Think about Moses. Forty years in Pharaoh’s palace — the best education, the most powerful empire in the world, every advantage. He knows he’s meant to deliver Israel, so he takes a swing at it in his own strength and kills an Egyptian. Then he spends forty years in the wilderness tending sheep. Nobody. Nowhere. Nothing.
Numbers 12:3 says Moses was “very meek, more than all people who were on the face of the earth.” How did that happen? Forty years of obscurity. Forty years of having nothing to prove and no audience to prove it to. Forty years of the wilderness doing what only the wilderness can do.
Paul understood the same principle. After his Damascus Road experience, before his ministry really began, he spent time in Arabia — likely years (Galatians 1:17–18). The man who would write half the New Testament was hidden away first. And then, when pride threatened to resurface after his extraordinary visions, God gave him what he called “a thorn in the flesh” — some ongoing affliction that kept him dependent (2 Corinthians 12:7–9).
Paul asked three times for God to remove it. God said no, and explained why: “My grace is sufficient for you, for my power is made perfect in weakness” (2 Corinthians 12:9). And then one of the most counterintuitive things Paul ever wrote:
“Therefore I will boast all the more gladly of my weaknesses, so that the power of Christ may rest upon me.” — 2 Corinthians 12:9
The thorn wasn’t punishment. It was protection — from the pride that would have taken Paul out. The wilderness wasn’t abandonment. It was formation.
If you’re in a season that feels like obscurity, like failure, like God is not moving fast enough on your behalf — it may well be that He’s doing the slow work. The work that can’t be rushed. The work that produces the kind of humility that holds up under pressure because it was forged in pressure.
Humility in the Ordinary
Not every man gets forty years in the wilderness. Most of the work of becoming humble happens in the ordinary friction of daily life — the relationships that don’t go the way you want, the credit that goes to someone else, the correction you didn’t ask for, the service nobody notices.
Jesus is actually very practical about this. In Luke 14:7–11, He’s at a dinner party and He watches people jockeying for the best seats. And He says: don’t do that. Take the low seat. Let the host move you up if he chooses. Because the man who exalts himself will be humbled, and the man who humbles himself will be exalted.

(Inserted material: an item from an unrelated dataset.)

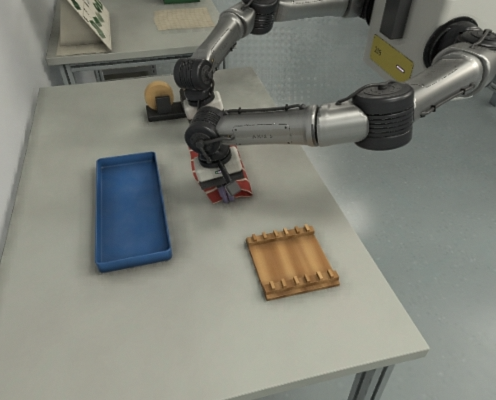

That’s not just party etiquette. It’s a principle about how to move through the world. Stop jockeying for position. Stop angling for credit. Stop defending your status. Take the lower place — not as self-abasement, but as genuine, settled disinterest in your own advancement. And trust that God is the one who exalts, on His timeline, in His way.
Peter, who learned this lesson the hard way after the denial and the restoration, put it plainly:
“Humble yourselves, therefore, under the mighty hand of God so that at the proper time he may exalt you, casting all your anxieties on him, because he cares for you.” — 1 Peter 5:6–7
Notice the connection. Humility and anxiety are linked. The man who is always managing his image, protecting his position, and engineering his advancement is also the man who can’t sleep. Because the whole operation depends on him. The humble man can rest — because he’s not running the exaltation department. God is.
Ordinary humility looks like: asking for help when you need it. Admitting you were wrong without over-explaining. Listening fully before you respond. Giving the credit to someone else and meaning it. Serving in ways nobody sees without needing them to be seen. Going second. Staying late. Speaking well of people when they’re not in the room.
None of that is dramatic. All of it is formative.
The Community That Shapes You
You cannot become humble alone. Not really. Isolation can produce a kind of false peace that gets mistaken for humility, but it’s mostly just the absence of friction. Real humility is tested and built in relationship — in the places where your ego actually gets rubbed the wrong way and you have to choose how to respond.
Ephesians 4:2 puts humility right at the center of Christian community: “with all humility and gentleness, with patience, bearing with one another in love.” That bearing-with is the active ingredient. It means there are people in your life who are difficult, who disagree with you, who have habits that grate on you — and the call is to stay present, stay gentle, stay humble. That’s where the work actually happens.
This is one reason accountability and brotherhood matter so much, especially for men. Left to ourselves, we tend to construct comfortable narratives about who we are. We need brothers who will tell us the truth — not to tear us down, but because the truth is how we grow. Receiving correction with grace is one of the most concrete practices of humility there is.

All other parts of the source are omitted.